Zdaniem "Eksperta", "w wyniku ostatniego kryzysu politycznego w UE, spowodowanego fiaskiem konstytucji europejskiej, władza +maluchów+ w UE ewidentnie zaczęła się kurczyć".
"Kraje +starej+ Europy przekonały się, że jedyną możliwością przetrwania jest powrót do (koncepcji) twardego jądra UE, które będzie podejmować najważniejsze decyzje polityczne i gospodarcze. Kontrakt zawarty przez Niemcy i Rosję jest pierwszym zwiastunem tego, jak w przyszłości będą kształtować się stosunki polityczne wewnątrz Europy i kto będzie podejmować tam decyzje" - podkreśla tygodnik.
"Ekspert" zauważa, że "rząd niemiecki poszedł na to, całkowicie ignorując protesty ze strony swoich wschodnioeuropejskich sąsiadów". "W Europie Wschodniej prawidłowo odczytano sens (tego projektu). Kanclerz Schroeder dostrzegł w rosyjskiej propozycji nie tylko szansę związania konkretnych firm korzystnymi umowami, ale również polityczną perspektywę" - konstatuje pismo.
"Ekspert" wyraża pogląd, że "budowa Gazociągu Północnego to dla Rosji możliwość radykalnej poprawy jej pozycji gospodarczej i politycznej w Europie". "Jednakże w przyszłości zwycięstwo to może przekształcić się w porażkę, jeśli Rosja na serio nie zajmie się dywersyfikacją eksportu gazu" - zauważa.
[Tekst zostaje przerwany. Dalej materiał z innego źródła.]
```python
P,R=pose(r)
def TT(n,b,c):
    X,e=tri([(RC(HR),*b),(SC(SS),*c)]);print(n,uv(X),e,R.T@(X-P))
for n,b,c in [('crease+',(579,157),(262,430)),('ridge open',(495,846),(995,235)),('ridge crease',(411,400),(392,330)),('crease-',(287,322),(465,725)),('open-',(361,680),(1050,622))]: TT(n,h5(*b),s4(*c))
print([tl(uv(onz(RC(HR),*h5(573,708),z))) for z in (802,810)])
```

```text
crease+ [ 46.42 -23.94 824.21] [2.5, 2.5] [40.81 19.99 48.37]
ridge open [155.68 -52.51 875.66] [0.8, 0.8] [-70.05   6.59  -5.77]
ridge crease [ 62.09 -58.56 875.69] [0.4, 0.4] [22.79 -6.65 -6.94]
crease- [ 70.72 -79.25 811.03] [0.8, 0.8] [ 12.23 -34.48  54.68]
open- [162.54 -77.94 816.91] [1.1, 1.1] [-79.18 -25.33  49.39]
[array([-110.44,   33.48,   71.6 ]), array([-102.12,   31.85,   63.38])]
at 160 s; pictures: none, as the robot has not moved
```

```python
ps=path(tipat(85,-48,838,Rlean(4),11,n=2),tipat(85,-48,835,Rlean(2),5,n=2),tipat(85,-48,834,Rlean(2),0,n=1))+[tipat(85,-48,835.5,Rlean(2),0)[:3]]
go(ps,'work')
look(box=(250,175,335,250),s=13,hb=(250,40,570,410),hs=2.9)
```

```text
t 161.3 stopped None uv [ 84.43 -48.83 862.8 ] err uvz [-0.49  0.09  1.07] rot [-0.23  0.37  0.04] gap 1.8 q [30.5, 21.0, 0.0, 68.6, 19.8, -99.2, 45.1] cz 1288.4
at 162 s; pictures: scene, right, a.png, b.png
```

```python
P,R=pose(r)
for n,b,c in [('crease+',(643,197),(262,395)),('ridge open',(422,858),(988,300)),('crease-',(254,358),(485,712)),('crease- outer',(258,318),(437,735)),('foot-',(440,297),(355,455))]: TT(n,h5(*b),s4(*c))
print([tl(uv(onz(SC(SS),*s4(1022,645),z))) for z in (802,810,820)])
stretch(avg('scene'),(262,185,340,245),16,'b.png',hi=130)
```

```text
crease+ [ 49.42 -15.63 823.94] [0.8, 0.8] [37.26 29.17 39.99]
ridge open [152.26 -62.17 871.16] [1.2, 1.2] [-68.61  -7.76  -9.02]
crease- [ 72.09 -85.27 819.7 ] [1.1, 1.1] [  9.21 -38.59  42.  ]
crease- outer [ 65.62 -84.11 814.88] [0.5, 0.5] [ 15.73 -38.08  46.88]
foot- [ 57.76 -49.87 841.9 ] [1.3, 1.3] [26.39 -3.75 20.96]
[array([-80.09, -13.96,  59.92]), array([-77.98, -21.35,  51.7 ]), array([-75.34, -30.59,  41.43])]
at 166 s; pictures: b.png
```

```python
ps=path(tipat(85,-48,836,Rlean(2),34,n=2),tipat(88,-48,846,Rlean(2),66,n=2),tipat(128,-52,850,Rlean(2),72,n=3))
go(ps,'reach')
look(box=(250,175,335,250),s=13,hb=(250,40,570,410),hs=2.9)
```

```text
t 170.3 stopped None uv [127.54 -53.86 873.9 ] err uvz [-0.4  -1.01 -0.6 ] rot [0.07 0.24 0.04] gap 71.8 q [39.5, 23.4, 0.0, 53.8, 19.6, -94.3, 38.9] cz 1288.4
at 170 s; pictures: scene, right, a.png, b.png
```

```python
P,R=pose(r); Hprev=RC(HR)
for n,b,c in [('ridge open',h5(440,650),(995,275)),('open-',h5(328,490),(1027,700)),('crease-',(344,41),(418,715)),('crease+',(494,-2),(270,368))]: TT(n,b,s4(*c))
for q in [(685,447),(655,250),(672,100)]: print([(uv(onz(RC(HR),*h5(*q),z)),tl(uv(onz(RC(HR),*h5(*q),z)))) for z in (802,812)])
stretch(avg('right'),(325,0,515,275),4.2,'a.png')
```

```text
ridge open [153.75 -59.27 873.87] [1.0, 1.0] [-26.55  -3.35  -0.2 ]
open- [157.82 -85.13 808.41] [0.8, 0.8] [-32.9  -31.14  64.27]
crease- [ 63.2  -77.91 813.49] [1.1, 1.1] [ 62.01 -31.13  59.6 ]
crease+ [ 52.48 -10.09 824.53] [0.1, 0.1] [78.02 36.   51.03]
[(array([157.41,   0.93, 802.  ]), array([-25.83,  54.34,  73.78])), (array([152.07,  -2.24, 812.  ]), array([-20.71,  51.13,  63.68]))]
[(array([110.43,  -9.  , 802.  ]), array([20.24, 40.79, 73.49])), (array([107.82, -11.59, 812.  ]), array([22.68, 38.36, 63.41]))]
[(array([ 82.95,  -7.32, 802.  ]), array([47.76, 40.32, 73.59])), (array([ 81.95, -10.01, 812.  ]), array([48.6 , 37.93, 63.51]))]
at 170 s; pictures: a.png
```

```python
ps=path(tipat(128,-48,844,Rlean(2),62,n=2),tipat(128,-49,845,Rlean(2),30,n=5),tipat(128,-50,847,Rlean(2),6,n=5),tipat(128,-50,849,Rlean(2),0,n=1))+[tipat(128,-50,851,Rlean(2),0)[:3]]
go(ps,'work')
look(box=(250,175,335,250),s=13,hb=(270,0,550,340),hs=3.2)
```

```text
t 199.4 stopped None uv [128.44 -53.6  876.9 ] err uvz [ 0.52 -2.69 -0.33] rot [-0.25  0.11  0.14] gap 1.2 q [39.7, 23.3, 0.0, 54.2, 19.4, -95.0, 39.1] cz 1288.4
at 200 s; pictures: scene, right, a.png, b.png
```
Według "Eksperta", "obecnie Rosja w znacznie większym stopniu uzależniona jest od eksportu gazu do Europy niż Europa od rosyjskiego gazu". "Europa ma alternatywne źródła zaopatrzenia w gaz, a Gazprom innych rynków zbytu nie ma. Dlatego - jak uważa większość ekspertów - rezygnacja z rosyjskiego gazu oznaczałaby dla Europy lokalny kryzys ekonomiczny. Natomiast dla Rosji byłby to kryzys globalny" - wyjaśnia pismo.
W opinii "Eksperta", "Rosja nie powinna wpadać w euforię z powodu otwierających się przed nią perspektyw w Europie, lecz skoncentrować się na poszukiwaniu nowych kierunków eksportu gazu". Za najbardziej perspektywiczne rynki tygodnik uznał Chiny i Indie.
"Jeśli Rosja zdywersyfikuje system eksportu gazu, to rzeczywiście uzyska potężne ekonomiczne i polityczne narzędzie oddziaływania nie tylko w Azji, lecz także w Europie" - konkluduje "Ekspert".